LANDSCAPE REVIEW OF NUTRITION SENSITIVE SOCIAL PROTECTION IN THE SADC REGION 2024

Date Signed
English

In the Southern African Development Community (SADC) Region, child malnutrition poses a significant socio-economic challenge, with six out of sixteen Member States exhibiting high stunting prevalence (20% to <30%) and eight showing very high prevalence (≳30%).2 Further, in sub-Saharan Africa (SSA) only 23% of children aged 6 to 23 months meet minimum dietary diversity and 44% meet minimum meal frequency. 3 Three-quarters of Member States report a prevalence of anaemia in pregnant women exceeding 20%, which is a level of public health concern according to the World Health Organization (WHO). 4 Lastly, being overweight in children under five years is a growing concern with five Member States’ prevalence classified as high. 
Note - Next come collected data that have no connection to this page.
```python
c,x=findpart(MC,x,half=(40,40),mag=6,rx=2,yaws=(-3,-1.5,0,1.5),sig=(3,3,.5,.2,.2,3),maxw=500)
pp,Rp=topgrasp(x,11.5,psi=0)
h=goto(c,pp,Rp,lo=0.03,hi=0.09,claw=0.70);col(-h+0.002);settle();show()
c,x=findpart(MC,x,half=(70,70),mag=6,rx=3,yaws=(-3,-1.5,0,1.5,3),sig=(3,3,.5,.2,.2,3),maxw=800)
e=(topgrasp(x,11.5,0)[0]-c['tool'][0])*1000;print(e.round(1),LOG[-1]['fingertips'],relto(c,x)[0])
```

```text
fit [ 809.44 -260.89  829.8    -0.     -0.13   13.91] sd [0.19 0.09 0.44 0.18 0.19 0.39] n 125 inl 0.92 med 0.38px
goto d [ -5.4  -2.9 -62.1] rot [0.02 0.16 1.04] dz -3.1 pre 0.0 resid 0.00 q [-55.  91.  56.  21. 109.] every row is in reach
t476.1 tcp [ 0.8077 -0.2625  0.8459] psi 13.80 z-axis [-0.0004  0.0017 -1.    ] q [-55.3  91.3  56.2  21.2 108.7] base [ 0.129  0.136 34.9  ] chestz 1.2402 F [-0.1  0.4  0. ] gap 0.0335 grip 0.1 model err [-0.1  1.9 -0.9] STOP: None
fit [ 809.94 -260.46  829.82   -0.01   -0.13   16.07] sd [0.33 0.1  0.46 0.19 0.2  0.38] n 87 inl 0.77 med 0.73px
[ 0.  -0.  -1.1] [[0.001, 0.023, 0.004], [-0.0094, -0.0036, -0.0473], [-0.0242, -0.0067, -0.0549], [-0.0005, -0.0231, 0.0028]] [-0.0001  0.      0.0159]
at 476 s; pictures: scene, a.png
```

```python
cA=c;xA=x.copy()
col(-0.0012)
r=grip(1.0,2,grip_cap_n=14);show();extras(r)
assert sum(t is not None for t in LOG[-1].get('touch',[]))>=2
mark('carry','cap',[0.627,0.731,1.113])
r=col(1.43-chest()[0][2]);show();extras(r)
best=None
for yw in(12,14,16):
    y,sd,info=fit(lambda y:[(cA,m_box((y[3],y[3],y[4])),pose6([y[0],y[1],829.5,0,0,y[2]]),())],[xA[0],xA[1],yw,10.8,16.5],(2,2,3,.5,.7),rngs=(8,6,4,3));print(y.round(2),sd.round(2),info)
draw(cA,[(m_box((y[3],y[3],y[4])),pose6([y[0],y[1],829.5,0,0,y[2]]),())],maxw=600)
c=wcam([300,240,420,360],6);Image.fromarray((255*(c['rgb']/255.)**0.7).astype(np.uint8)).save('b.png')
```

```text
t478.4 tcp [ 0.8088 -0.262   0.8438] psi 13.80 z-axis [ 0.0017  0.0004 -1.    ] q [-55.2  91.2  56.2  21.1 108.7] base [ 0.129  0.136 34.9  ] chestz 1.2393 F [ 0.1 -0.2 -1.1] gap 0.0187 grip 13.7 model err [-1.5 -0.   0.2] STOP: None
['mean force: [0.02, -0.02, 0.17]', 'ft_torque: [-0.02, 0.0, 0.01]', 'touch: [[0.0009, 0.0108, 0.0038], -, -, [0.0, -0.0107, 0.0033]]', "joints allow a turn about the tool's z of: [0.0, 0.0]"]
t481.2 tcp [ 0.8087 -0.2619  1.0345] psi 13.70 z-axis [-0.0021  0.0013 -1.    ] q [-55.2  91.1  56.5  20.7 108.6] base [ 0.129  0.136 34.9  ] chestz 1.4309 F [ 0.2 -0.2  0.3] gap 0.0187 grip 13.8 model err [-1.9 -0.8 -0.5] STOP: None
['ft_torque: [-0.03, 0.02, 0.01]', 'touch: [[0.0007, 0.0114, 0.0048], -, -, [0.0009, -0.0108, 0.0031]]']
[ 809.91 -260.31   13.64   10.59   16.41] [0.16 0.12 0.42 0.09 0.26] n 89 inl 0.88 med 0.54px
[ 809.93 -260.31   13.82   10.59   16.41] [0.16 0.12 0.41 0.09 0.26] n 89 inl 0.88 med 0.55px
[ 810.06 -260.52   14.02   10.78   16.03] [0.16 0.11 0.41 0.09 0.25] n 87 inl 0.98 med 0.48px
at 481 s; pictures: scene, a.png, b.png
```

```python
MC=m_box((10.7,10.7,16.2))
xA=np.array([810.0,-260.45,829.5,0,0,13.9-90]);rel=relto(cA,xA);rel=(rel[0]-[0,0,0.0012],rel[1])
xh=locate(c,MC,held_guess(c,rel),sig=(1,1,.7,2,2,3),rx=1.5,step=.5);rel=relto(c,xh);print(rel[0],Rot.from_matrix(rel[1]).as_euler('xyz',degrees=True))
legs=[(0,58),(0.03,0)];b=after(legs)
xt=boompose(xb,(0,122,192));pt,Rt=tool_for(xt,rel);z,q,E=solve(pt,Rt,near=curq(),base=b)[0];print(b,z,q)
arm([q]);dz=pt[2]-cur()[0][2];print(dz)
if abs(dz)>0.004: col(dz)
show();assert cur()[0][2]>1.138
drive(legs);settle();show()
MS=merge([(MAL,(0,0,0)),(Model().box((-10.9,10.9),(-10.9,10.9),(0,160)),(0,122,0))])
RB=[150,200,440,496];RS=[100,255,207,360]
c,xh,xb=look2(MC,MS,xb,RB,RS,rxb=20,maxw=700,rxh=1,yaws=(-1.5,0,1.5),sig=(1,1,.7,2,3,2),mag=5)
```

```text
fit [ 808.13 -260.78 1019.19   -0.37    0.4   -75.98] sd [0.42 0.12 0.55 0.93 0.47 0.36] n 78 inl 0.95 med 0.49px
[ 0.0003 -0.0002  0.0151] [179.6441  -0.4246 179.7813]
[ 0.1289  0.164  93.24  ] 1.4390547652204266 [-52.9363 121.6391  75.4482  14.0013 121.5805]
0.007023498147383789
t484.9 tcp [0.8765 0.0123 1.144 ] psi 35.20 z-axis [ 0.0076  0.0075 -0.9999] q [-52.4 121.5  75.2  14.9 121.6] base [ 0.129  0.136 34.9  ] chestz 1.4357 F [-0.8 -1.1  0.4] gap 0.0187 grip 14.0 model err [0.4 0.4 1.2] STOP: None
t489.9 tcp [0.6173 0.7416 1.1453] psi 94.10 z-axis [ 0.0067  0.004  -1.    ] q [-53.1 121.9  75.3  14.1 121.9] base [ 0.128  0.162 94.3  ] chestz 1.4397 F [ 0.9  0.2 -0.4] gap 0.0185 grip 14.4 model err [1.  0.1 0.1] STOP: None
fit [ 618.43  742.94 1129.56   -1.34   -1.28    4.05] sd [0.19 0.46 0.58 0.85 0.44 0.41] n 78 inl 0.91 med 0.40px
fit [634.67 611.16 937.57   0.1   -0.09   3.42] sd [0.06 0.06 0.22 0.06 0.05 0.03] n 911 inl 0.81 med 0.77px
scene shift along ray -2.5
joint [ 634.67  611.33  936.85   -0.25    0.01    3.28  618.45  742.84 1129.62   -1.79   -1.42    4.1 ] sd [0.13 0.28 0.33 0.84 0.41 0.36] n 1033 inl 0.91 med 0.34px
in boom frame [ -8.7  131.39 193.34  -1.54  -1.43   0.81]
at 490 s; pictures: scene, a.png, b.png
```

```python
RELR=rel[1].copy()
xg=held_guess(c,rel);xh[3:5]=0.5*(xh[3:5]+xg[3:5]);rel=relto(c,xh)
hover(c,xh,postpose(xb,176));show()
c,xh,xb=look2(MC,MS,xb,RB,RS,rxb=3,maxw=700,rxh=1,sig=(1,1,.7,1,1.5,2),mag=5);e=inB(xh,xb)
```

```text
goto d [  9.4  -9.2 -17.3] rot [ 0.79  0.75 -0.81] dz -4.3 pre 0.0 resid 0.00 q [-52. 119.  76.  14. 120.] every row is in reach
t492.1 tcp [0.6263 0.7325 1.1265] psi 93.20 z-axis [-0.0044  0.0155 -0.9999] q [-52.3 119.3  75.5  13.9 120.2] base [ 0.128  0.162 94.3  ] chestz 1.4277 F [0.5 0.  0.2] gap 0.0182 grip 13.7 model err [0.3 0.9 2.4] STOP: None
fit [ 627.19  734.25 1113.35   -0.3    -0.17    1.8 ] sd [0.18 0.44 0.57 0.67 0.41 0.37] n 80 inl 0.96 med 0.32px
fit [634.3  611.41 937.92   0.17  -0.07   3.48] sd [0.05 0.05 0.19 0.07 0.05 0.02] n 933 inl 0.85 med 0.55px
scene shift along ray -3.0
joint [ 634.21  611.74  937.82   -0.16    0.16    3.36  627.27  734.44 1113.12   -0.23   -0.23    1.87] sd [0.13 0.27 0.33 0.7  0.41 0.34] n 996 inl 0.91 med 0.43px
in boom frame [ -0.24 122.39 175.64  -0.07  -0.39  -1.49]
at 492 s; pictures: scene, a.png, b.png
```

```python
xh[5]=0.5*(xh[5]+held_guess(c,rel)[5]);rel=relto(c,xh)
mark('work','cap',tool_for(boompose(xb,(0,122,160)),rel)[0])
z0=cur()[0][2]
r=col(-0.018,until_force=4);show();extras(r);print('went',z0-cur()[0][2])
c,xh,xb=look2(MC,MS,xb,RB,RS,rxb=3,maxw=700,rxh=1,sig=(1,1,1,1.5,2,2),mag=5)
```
Addressing this triple burden of malnutrition necessitates a comprehensive systems approach. Food insecurity, poverty, and undernutrition are intricately linked, with malnutrition serving as both a contributing factor to and a consequence of poverty. Social protection emerges as part of a comprehensive package of multi-system interventions to address monetary poverty and lack of availability of nutritious foods as key drivers of malnutrition. Example programmes include food baskets, cash transfers, and meals through school feeding programmes. These initiatives can be made nutrition-sensitive by explicitly integrating nutrition-related objectives, targeting the most nutritionally vulnerable and acting as platforms for additional multi-sectoral nutrition-specific interventions.


AIM AND OBJECTIVES
This study aimed to identify gaps and assess opportunities within existing policy and programmes for nutrition-sensitive social protection in the Region. By focusing on these opportunities, the study looked to showcase case studies of Member States that are making progress in this aspect and provide comprehensive recommendations covering policy, governance structures, implementation, and monitoring and evaluation to support the scale up nutrition-sensitive social protection. This approach is designed to strengthen support for enhanced nutrition outcomes for women and children.


Specific objectives included:
1. To provide an overview of the state of nutrition-sensitive social protection policies and programmes in the SADC Region across policy, governance, financing, programmes, and monitoring and evaluation.
2. To identify the most positively impactful maternal and child nutrition indicators and/or promising social assistance programmes reaching nutritionally vulnerable groups across the SADC Region, with a focus on gender-responsive and inclusive approaches and the supporting governance environment in which they have been embedded.
3. To identify innovations in the design, implementation, and monitoring of nutrition-sensitive SPPs in the SADC Region.
4. To determine feasible options for scale-up and dissemination to improve policy and programme design and implementation by embedding both nutrition-specific and nutrition-sensitive interventions into policies and programmes.